The year is slowly moving through the seasons, it’s nearly Easter and time to celebrate the 100th anniversary of the Easter Rising 1916. What are you planning on doing? I’m sure there will be events all around the country allowing everyone to get involved no matter where we live.
Over the last few weeks I have been slowly doing the almost yearly job of moving compost from one bin to the next. Our compost gets turned twice before it is considered ready for use. We have five compost bins and of course there is a system for how we utilise them. We use a sawdust bucket system for our toilet, we’ve been using this system for ten years now and it works really well for us. We make our own sawdust using our power planer, it costs us nothing to make as we have the timber on our land and we have all the electricity we need for using power tools.
We put both cooked and uncooked kitchen waste into buckets until we have two or three buckets filled, then every time we need to empty the compost toilet bucket we also empty the kitchen-waste buckets, covering everything with a layer of cut grass and rushes. We use one compost bin until it is full, the bins are roughly 4foot square. When the bin is nearly full I start the process of moving the compost in the other bins.
Imagine that all the bins are full and that the bins are A, B, C, D and E in that order and they are all built in one row. Bin A is nearly full so I begin by emptying bin C and putting the soil around trees, creating a new fruit bush bed or topping up a fruit bed. I keep some of the soil to close the bin which is almost full. I then shovel the contents of bin D into bin C and then I shovel the contents of bin E into the now empty bin D. Now we are ready to finish filling bin A and when it is full I close it up by covering it in grass and then topping with soil. Bin E is now ready for use.
It takes roughly nine months to fill a bin, sometimes longer depending on settlement in the bin. So every year I get to play Compost Tetris.
We always keep a pile of cut grass beside the compost bins which sometimes needs replenishing. Sometimes this requires cutting grass and rushes however today I was able to move some which had been cut over a year and half ago – quite a workout!
When I was resting between runs with the wheelbarrow I was struck with the beauty of the sunlight glinting in raindrops hanging from the bare whitethorn (hawthorn) branches in a nearby hedge. Such beauty is never far away here and I am always grateful to receive it.
Unfortunately the photos from this old post have been lost
It’s amazing, we have just had 3 full days of sunshine! We are not talking about just a bit of clear sky every now and then, we are talking about three whole, entire days of sunshine, from sunrise to sundown.

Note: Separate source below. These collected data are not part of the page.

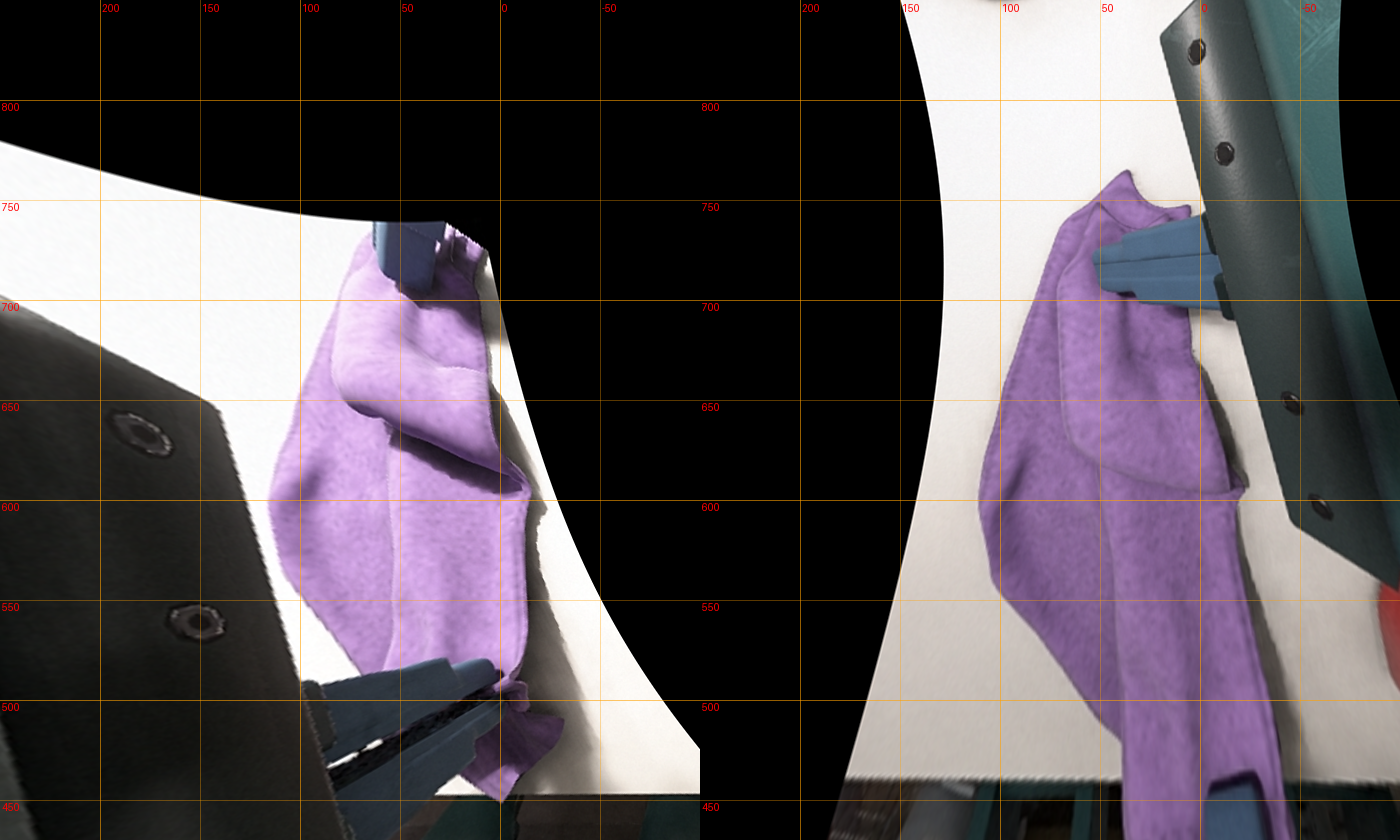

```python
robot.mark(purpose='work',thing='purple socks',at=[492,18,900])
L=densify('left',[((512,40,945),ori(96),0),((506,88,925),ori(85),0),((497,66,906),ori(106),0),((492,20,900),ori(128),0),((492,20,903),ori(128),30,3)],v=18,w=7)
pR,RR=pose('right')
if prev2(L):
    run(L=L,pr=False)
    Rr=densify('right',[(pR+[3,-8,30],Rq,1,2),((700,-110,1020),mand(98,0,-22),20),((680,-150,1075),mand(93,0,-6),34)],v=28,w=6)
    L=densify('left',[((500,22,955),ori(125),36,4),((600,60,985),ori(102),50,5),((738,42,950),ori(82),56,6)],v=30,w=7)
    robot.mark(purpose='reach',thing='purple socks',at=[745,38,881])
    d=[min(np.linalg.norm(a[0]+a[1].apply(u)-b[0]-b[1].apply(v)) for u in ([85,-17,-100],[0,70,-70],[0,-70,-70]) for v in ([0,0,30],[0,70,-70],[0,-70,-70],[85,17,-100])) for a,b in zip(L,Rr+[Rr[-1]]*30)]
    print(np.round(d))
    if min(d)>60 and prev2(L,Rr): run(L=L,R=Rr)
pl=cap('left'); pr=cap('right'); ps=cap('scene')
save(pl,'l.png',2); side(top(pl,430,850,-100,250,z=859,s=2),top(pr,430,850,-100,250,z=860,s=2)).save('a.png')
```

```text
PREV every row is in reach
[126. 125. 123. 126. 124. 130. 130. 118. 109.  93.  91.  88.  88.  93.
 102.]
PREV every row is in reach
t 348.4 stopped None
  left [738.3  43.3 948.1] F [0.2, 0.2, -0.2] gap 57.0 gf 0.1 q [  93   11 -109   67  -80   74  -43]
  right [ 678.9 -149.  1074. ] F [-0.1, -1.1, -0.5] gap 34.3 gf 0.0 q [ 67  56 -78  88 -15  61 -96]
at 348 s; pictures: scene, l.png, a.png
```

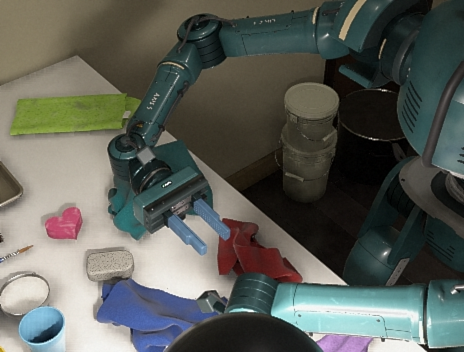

A German friend noted on Saturday, our first sunny day, that we had only had three sunny days in the past sixty days. My German acquaintance tends to make notes like this, as does my Swiss neighbour. They both tend to be mathematical about the weather, percentage of humidity, inches of rainfall – actually make that feet of rainfall, days of sunshine.
Some friends and I were chatting about this phenomenon of being so analytical about the weather and concluded that Irish people don’t have these tendacies because it would be too depressing to know exactly how much rain had fallen last week or that we have had only three whole days of sunshine in sixty days.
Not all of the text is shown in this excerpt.